Un llamado al respeto mutuo y a la verdad
Consultado en la entrevista sobre si la toma del predio del empresario maderero Alfredo Ruff corresponde a un reclamo legítimo, Morínigo fue categórico:
«No, eso no está bien. Las comunidades no buscamos problemas con la propiedad privada. Queremos que todas logren regularizar su título, pero no estamos de acuerdo con la toma de la tierra de Alfredo Ruff. Si estas organizaciones internacionales o nacionales quieren ayudar a las comunidades para que los Mbya tengan su tierra, que hagan donaciones, que compren tierras y se las donen a la comunidad que quieran ayudar. Pero no más conflictos ni enfrentamientos en Misiones», dijo.

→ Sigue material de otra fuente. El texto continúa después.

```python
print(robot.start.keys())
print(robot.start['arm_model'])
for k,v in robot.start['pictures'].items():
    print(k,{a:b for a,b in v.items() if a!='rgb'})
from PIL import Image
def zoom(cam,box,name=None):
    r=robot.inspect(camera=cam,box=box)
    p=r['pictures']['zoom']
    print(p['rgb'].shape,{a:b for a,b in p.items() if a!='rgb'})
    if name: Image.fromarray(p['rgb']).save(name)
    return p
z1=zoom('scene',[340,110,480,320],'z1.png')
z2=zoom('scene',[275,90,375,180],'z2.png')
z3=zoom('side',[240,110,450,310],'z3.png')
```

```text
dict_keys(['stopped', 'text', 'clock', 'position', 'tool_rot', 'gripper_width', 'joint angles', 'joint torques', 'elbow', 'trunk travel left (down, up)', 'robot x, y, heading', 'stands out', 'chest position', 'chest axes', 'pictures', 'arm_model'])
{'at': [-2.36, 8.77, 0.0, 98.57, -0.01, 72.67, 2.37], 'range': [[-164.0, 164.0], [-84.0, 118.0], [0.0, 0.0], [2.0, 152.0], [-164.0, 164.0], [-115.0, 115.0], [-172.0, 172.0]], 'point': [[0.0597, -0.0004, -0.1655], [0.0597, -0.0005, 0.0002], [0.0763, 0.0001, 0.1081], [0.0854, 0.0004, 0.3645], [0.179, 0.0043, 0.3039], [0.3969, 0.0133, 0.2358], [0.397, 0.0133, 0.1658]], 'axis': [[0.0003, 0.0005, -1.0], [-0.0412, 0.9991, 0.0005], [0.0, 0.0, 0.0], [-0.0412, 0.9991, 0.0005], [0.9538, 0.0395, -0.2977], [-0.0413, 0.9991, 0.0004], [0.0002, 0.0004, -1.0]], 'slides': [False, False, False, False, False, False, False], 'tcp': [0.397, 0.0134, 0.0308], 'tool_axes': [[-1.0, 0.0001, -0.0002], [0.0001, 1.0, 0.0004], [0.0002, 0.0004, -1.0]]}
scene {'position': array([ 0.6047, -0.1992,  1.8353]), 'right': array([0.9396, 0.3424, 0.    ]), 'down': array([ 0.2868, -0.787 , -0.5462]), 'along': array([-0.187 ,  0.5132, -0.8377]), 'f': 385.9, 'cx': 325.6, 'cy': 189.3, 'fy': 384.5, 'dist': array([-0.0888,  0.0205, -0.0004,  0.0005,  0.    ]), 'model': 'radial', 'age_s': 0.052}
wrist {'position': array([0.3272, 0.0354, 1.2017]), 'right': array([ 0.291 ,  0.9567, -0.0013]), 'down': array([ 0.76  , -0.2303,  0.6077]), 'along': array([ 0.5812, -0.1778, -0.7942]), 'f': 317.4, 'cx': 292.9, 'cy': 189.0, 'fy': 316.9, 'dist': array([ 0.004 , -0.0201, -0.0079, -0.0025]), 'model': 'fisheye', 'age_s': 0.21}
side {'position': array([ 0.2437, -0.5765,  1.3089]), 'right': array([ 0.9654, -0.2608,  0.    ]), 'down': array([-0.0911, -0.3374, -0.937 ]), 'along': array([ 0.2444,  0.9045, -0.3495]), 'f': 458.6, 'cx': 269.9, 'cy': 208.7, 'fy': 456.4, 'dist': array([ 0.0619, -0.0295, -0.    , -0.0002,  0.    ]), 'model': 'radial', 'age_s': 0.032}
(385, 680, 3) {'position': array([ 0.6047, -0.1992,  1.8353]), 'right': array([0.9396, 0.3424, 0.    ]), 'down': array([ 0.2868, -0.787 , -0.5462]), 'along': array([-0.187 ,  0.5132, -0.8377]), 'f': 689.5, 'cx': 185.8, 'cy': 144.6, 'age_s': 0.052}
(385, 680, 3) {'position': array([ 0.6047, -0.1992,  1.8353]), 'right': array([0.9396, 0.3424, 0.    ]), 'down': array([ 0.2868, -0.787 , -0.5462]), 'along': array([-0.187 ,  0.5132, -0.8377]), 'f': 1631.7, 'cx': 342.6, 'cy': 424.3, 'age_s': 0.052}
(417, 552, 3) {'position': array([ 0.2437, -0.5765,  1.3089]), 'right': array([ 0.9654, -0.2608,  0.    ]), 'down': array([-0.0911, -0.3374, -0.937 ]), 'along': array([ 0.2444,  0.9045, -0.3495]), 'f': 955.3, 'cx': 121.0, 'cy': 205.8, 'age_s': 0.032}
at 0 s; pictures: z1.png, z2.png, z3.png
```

Incluso, el excacique quiso llevar tranquilidad a la sociedad misionera desmintiendo las versiones sobre presuntos atropellos violentos durante el procedimiento policial de desalojo:
«Los policías que desalojaron a las familias Mbya lo hicieron con respeto, los trasladaron hasta sus lugares porque sabían que no debían estar en tierras privadas de Ruff. Fue un operativo pacífico, esto lo sé porque hablamos con mis hermanos. Ellos nunca antes estuvieron en ese lote, esa es la verdad. Salió mucha información falsa: no fue un desalojo dentro de la aldea Puente Quemado II donde ellos viven hace décadas, fue en una propiedad privada donde no es la manera de recuperar el territorio si fuera real que les pertenece», opinó Morínigo.
En el cierre de su testimonio, Néstor Morínigo dejó una reflexión sentida, humana, que apela a la empatía de toda la provincia para detener la espiral de odio: «Duele tanta falta de respeto a la cultura Mbya Guaraní. Duele ver cómo se utiliza a las familias por una organización que no nos representa, se mete y nos perjudica. Esto no está bien. Deberían trabajar en acompañarnos para producir, para desarrollarnos, para mejorar nuestra situación. Con esto solo nos cierran puertas, nos discriminan, se tiene una imagen de lo que no somos, le dan a la sociedad una imagen falsa de lo que somos. Exponen a niños, mujeres y ancianos, los utilizan, y después todos hablan mal de nosotros. El Pueblo Mbya Guaraní no es EMIPA. Somos más de 70 comunidades que no acompañamos sus formas ni queremos su manipulación».